Ein Splatter-Film ist gar nichts dagegen

Die Bilder der ZDF-Doku "Schweinerei im Schlachthof" (Mittwoch 22.45 h) sind nichts für schwache Nerven: Blutüberströmte Tiere, die mit dem Tod ringen, zucken, schreien. Der Todeskampf ist brutal und in deutschen Schlachthöfen eigentlich verboten: Tiere sollen laut Gesetz ordentlich betäubt sein, bevor sie getötet werden – ansonsten verbluten sie langsam und qualvoll bei vollem Bewusstsein.

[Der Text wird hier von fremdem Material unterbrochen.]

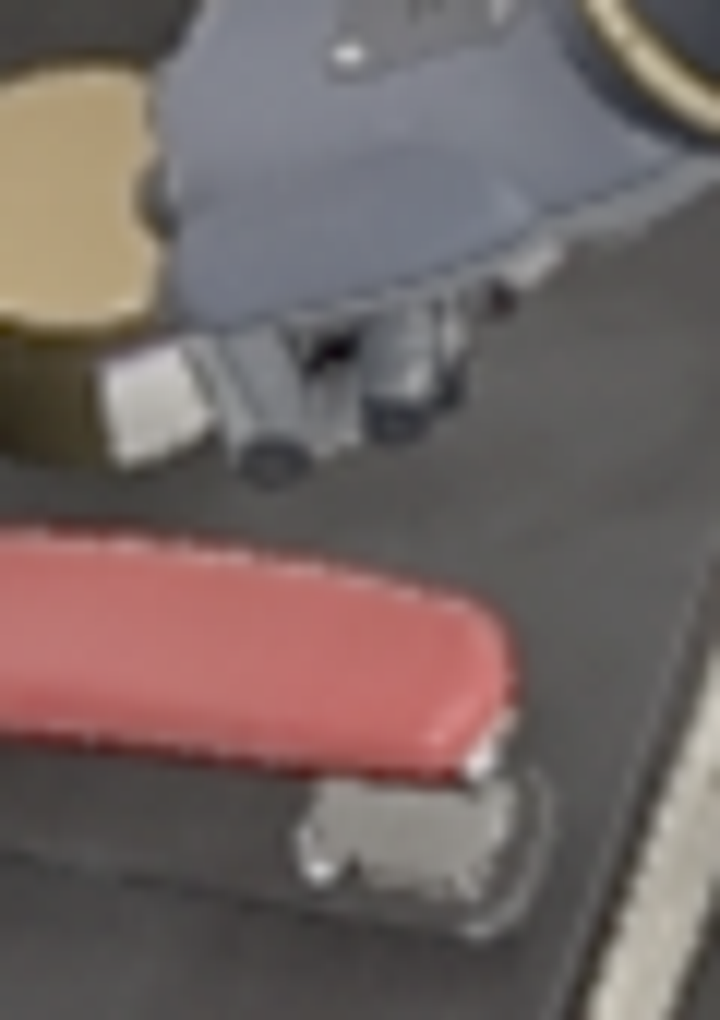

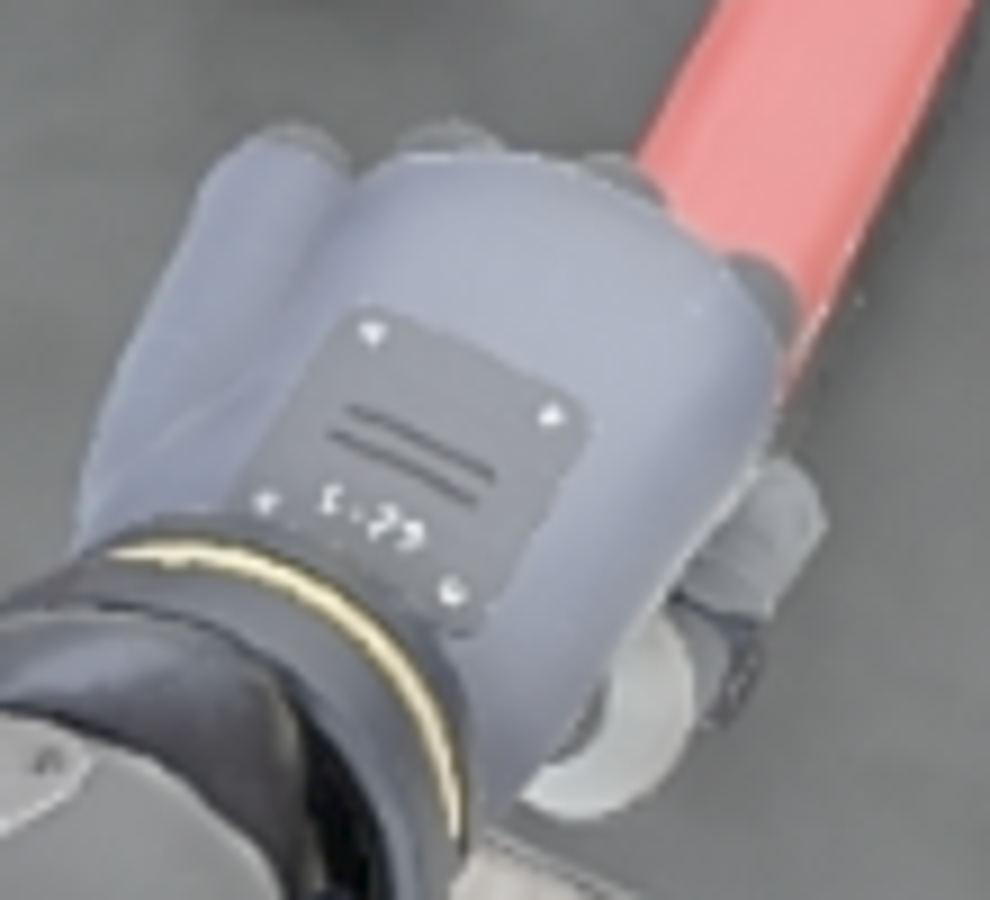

Tierquälerei wird schweigend akzeptiert

Dies ist keine Ausnahme – aber ehrlich gesagt auch nichts Neues. Bereits 2017 haben TierschützerInnen der SOKO Tierschutz erschreckende Zustände in Schlachthöfen aufgedeckt. Systematische Tierquälerei scheint in Deutschland stillschweigend akzeptiert – ausgenommen von dem kurzen Aufschrei, wenn sich jemand dem Thema annimmt.

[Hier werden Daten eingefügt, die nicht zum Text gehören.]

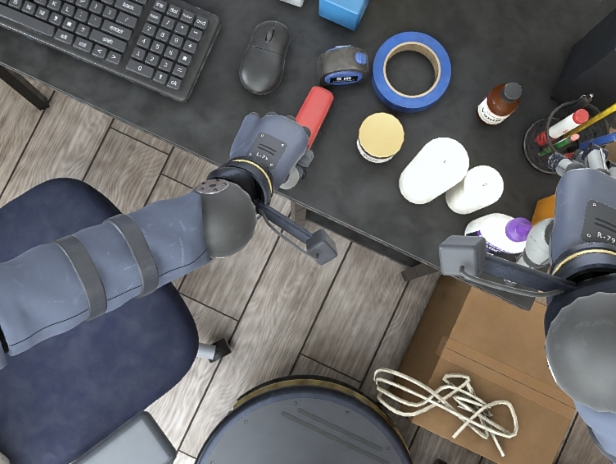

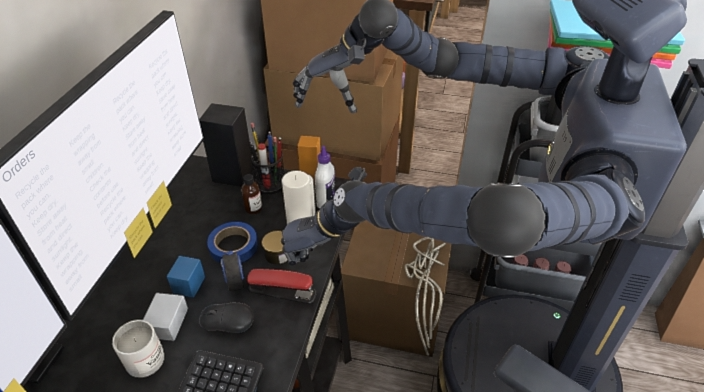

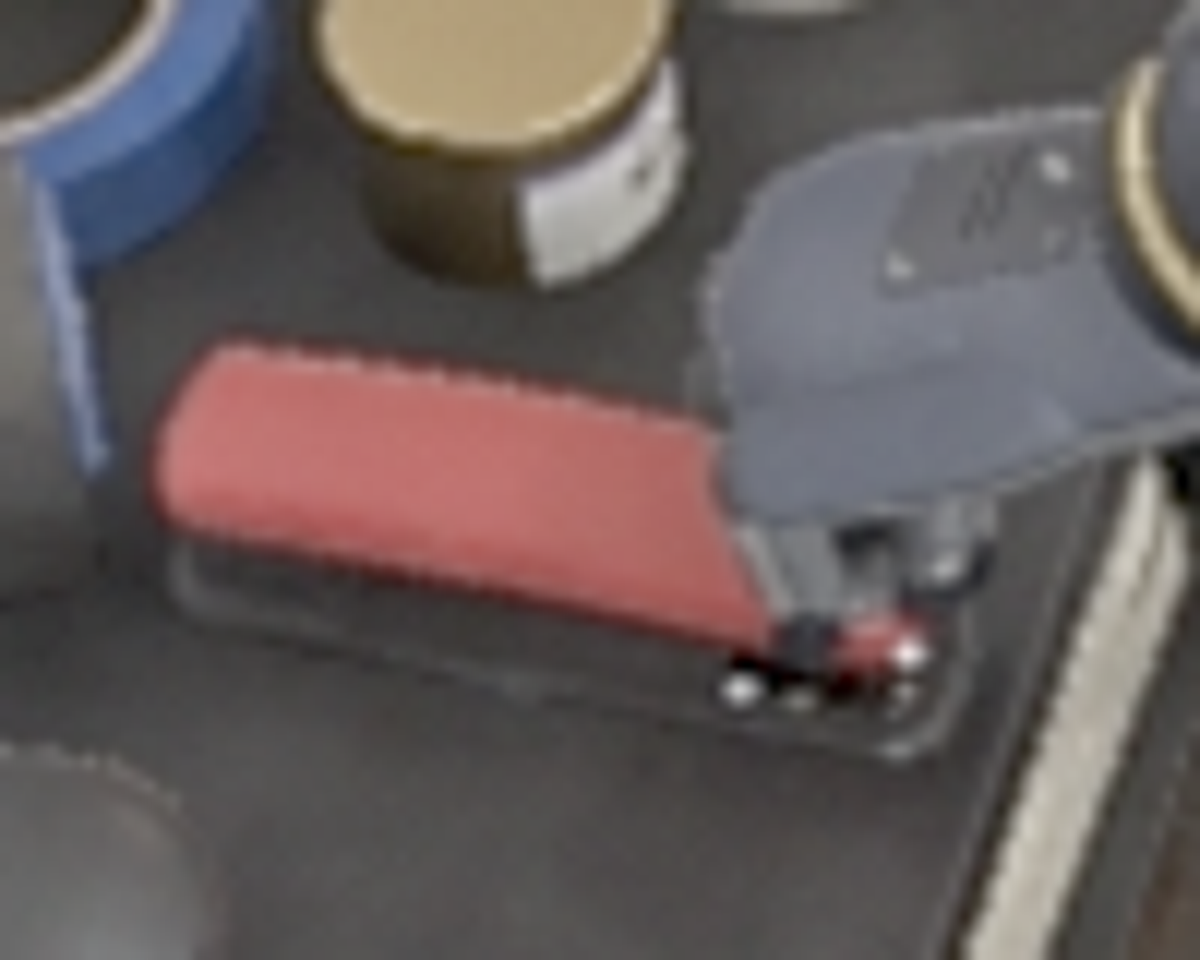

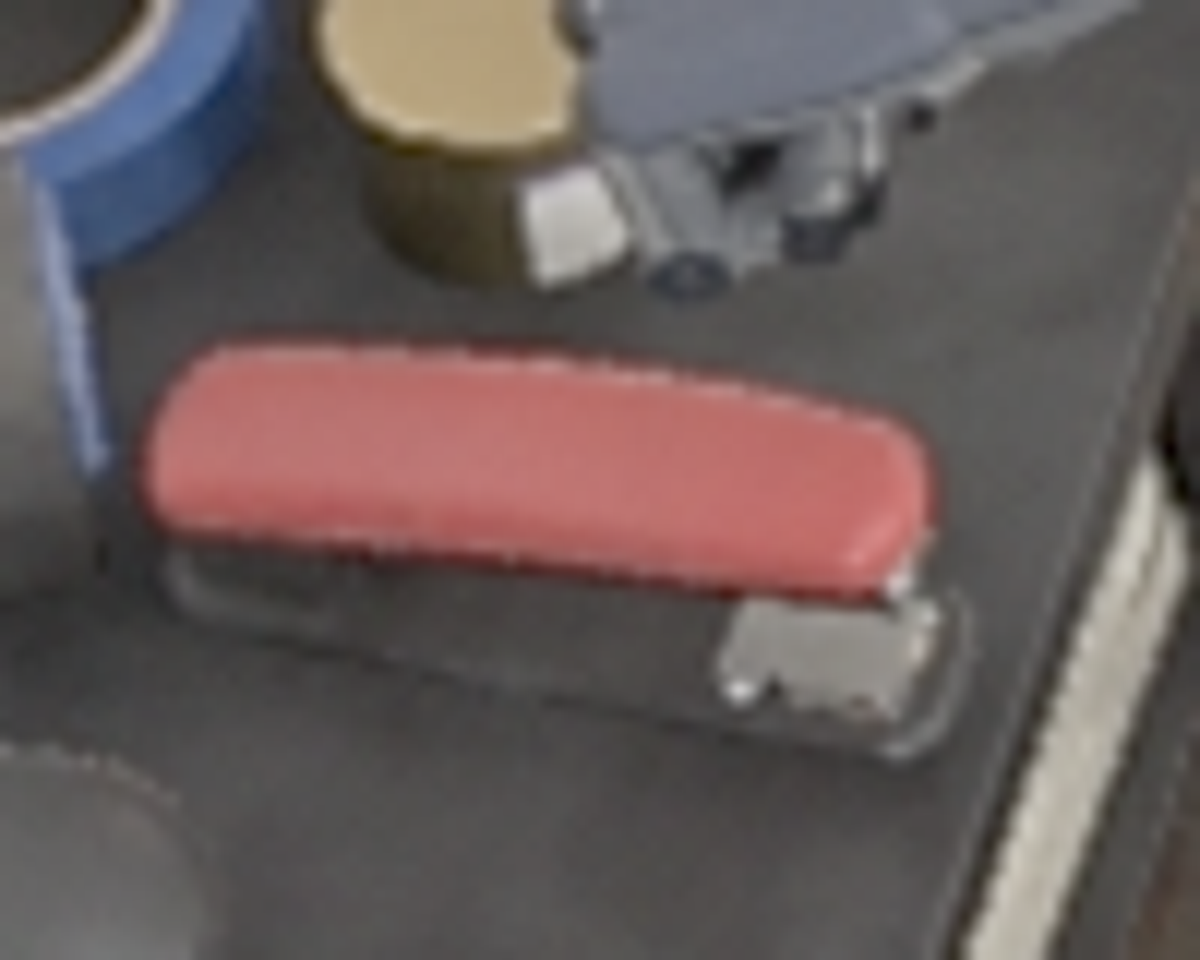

Den Schlachthöfen den schwarzen Peter in die Schuhe schieben zu wollen, ist allerdings unfair: 60 kg Fleisch essen wir hierzulande pro Kopf und Jahr. Dabei möchte der Konsument aber nicht zu viel für seinen Fleischgenuss bezahlen. Billiges Fleisch, wie eben vom Schwein ist besonders beliebt. Um Dumpingpreise an der Fleischtheke halten zu können, wird skrupellos gehandelt – es zählt nur der Gewinn, lebende Tiere sind reines Produkt, das schnell und effektiv hergestellt werden muss.

Mafiöse Zustände

Um möglichst schnell produziertes, billiges Fleisch vertreiben zu können, werden Gesetze von den Schlachthöfen bis aufs Äußerste gedehnt: Eigentlich muss bei Schlachtungen ein unabhängiger Veterinär vor Ort sein, der das ordnungsgemäße Töten der Tiere sicherstellt. Ein Tierarzt, der jedoch beim Schlachthof angestellt ist, wird natürlich nicht seinen eigenen Arbeitgeber verpetzen. Darüber hinaus sind Schlachthöfe lukrativ für ihre Standorte und ihr Treiben wird auch deshalb gerne von Politik und Gesellschaft weitläufig ignoriert. Auch das wird in der ZDF-Doku von Tanja v. Ungern-Sternberg aufgedeckt.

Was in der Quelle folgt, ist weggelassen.